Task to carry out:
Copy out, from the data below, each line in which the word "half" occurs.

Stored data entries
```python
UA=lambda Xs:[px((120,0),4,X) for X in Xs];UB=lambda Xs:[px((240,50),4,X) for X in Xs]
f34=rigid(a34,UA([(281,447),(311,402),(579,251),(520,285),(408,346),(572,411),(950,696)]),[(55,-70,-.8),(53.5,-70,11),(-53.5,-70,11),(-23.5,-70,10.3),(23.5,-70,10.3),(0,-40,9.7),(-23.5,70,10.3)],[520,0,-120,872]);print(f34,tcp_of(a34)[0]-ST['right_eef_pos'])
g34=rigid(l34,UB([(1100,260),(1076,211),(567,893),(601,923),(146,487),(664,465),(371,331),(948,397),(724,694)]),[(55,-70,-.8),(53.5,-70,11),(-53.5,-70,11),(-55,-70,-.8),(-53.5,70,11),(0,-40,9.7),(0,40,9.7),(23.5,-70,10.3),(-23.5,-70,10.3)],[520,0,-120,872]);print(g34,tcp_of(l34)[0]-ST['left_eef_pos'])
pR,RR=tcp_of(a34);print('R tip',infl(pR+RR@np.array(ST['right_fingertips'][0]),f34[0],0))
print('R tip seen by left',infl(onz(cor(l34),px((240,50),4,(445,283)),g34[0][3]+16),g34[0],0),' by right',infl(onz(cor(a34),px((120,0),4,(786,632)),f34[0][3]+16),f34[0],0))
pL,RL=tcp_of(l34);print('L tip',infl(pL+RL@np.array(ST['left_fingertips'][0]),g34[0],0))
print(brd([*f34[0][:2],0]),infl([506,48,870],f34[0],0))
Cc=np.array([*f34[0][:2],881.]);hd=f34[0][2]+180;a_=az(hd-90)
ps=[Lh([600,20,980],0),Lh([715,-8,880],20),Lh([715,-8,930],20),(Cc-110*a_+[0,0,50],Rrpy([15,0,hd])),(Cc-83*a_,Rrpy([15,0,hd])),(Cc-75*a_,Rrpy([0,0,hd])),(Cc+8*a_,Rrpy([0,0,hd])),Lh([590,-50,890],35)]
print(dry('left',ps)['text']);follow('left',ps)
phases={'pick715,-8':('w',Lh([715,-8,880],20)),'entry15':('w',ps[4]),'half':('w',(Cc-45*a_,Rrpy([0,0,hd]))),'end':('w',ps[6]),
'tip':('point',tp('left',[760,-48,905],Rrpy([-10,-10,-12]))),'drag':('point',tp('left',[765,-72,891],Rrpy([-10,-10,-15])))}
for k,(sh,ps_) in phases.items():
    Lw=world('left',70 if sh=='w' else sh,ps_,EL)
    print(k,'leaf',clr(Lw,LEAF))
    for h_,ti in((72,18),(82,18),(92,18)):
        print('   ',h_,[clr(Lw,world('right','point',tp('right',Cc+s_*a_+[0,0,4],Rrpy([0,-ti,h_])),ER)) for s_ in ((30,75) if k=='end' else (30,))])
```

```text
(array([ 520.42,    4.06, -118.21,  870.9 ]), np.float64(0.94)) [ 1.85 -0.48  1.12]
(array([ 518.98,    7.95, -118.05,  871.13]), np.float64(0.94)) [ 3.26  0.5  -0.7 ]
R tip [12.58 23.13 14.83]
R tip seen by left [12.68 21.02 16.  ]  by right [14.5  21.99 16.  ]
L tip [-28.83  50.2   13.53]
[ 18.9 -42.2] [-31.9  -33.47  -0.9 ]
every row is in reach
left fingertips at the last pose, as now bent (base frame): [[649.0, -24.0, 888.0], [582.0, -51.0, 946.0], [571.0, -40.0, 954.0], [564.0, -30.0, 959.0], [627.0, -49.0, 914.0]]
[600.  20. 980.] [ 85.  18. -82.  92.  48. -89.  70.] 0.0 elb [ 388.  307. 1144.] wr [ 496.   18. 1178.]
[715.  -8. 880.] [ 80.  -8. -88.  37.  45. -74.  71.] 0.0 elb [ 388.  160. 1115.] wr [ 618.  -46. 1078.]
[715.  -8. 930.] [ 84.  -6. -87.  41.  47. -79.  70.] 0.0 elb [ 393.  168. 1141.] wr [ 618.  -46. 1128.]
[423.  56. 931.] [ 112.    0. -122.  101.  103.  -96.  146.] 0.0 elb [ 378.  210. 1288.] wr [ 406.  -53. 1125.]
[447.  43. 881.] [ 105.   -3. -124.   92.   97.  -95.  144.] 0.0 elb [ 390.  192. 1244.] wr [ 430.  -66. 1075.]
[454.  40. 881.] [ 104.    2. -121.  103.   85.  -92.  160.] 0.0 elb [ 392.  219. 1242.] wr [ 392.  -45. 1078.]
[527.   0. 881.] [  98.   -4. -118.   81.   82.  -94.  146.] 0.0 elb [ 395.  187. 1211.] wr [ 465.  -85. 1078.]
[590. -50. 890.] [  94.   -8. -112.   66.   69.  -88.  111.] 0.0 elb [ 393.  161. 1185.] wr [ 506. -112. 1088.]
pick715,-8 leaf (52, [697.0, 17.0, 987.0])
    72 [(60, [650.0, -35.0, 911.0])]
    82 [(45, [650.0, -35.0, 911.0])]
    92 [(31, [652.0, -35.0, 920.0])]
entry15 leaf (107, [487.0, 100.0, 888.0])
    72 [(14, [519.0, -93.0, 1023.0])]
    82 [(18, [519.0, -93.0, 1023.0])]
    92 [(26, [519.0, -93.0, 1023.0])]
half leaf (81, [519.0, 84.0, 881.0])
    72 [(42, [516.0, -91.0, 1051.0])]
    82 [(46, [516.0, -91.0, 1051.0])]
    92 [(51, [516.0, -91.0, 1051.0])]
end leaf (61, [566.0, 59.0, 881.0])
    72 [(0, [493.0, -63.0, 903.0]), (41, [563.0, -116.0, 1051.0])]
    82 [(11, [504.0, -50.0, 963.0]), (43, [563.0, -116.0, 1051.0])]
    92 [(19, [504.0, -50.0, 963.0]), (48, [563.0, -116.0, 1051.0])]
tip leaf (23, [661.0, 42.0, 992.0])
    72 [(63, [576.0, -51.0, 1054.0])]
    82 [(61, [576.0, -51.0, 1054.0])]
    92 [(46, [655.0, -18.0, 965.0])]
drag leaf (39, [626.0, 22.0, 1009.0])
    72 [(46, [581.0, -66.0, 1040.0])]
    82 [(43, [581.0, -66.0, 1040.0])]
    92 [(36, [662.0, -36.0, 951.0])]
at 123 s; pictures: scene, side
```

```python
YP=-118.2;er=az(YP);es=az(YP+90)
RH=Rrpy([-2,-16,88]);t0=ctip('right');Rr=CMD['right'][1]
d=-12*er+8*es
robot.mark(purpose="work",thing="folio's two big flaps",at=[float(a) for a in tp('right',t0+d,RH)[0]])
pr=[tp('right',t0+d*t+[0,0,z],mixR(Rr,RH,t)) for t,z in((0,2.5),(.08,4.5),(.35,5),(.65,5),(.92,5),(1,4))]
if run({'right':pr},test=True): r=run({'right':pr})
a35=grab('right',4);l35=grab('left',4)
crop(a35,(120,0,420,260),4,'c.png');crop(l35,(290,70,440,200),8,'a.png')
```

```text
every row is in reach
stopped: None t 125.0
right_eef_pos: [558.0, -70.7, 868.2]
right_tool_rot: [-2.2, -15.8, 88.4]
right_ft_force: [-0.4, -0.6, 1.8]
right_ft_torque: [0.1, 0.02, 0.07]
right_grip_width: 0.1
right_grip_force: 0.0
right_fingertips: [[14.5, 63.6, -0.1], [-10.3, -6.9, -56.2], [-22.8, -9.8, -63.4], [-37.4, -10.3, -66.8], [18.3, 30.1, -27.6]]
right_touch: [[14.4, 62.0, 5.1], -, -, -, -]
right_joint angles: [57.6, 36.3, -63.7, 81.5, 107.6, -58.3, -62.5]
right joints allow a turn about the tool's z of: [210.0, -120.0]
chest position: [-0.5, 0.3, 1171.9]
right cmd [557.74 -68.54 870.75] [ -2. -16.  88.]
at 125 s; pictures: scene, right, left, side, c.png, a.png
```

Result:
phases={'pick715,-8':('w',Lh([715,-8,880],20)),'entry15':('w',ps[4]),'half':('w',(Cc-45*a_,Rrpy([0,0,hd]))),'end':('w',ps[6]),
half leaf (81, [519.0, 84.0, 881.0])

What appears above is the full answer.